Röportajlarımı senle benli yapmayı sevmem. Ama Tolga ile aynı dergilere emeğimizin geçmişliği (hala da devam ediyor), aynı medya center’ların kahrını çekmişliğimiz var. Dolayısıyla röportajın samimi ve kişsel olmasında mahsur görmedim. Tolga Akyıldız’ın öykü kitabı Özür Dilerim Çok Sevdim Esen Kitap’tan çıktı. Kitabın içinde ressam Elif Karadayı’nın illüstrasyonları da yer alıyor.
Ege Görgün (Landlord)
Kadınlarla iyi anlaşan bir adamsın. Sırrın ne?
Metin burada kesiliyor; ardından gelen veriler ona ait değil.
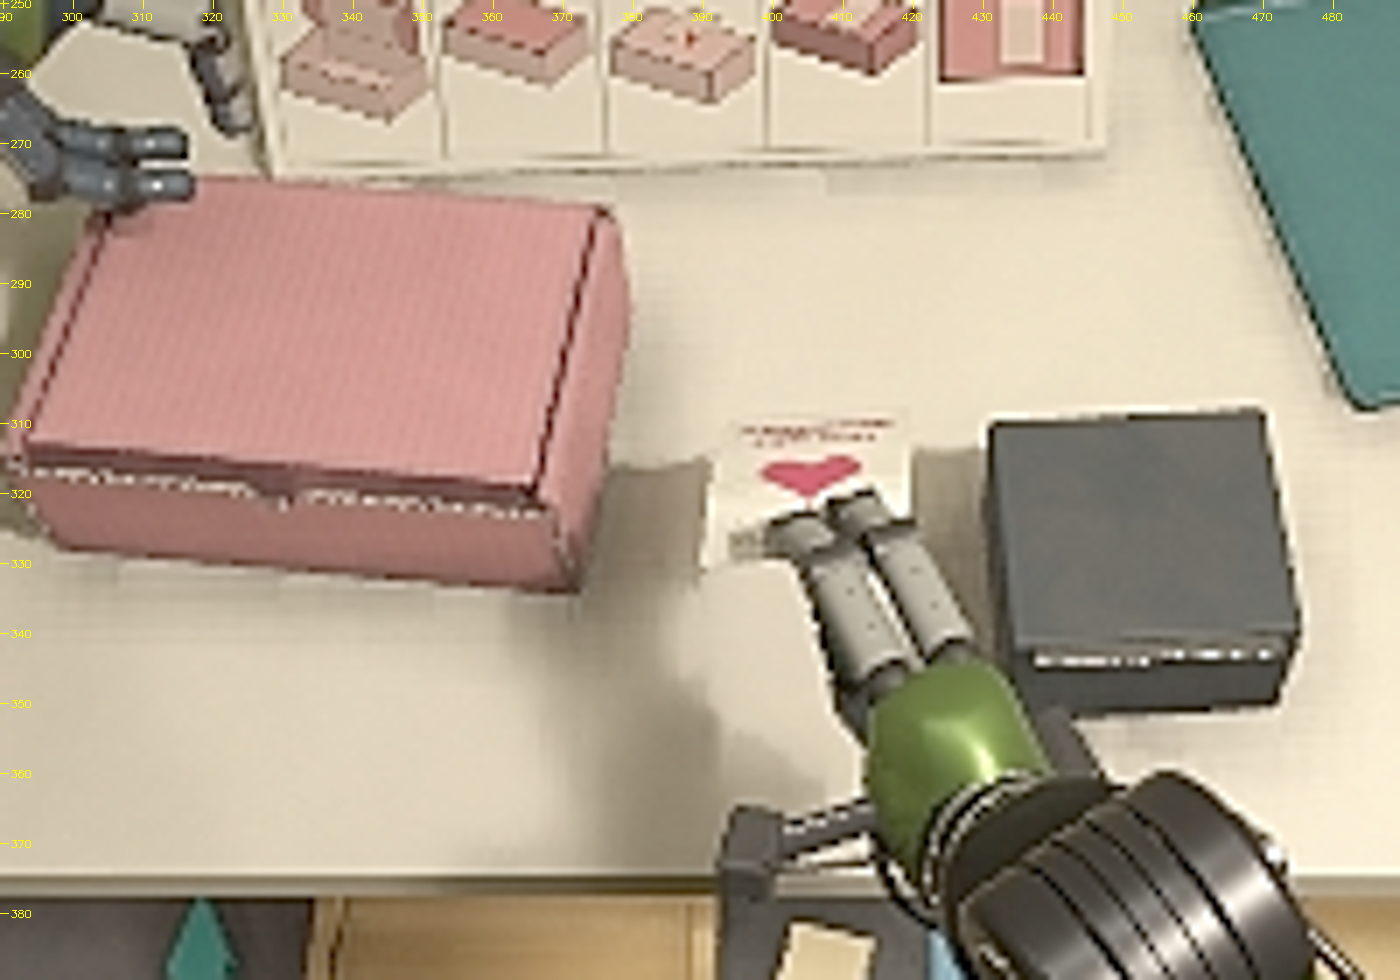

Böyle bir sırra sahip olduğumu sanmıyorum. Ancak arkadaşlarımın çoğunluğunun kadın olması böyle bir intiba yaratıyor olabilir. Hayatımın genelinde samimi bir nezaket hâkimdir. Zaman zaman bu nezaketi sömürmeye çalışanlar olsa da, kadınlar söz konusu olduğunda büyük artı puandır tahmin ediyorum. İyi bir dinleyici ve akıl hocasıyımdır. Bunun kız arkadaşlarıma güven verdiğini sanıyorum. Sır tutmayı da bilirim. Benle konuşulan da yaşanan da bende kalır. Komik biri olduğumu söylerler. Ama zamanda da naif ve duygusal… Bunu da seviyor kadınlar galiba. Zaten “Özür Dilerim Çok Sevdim”i de bir anlamda özetlemiş oldum böylece. (Gülüyor)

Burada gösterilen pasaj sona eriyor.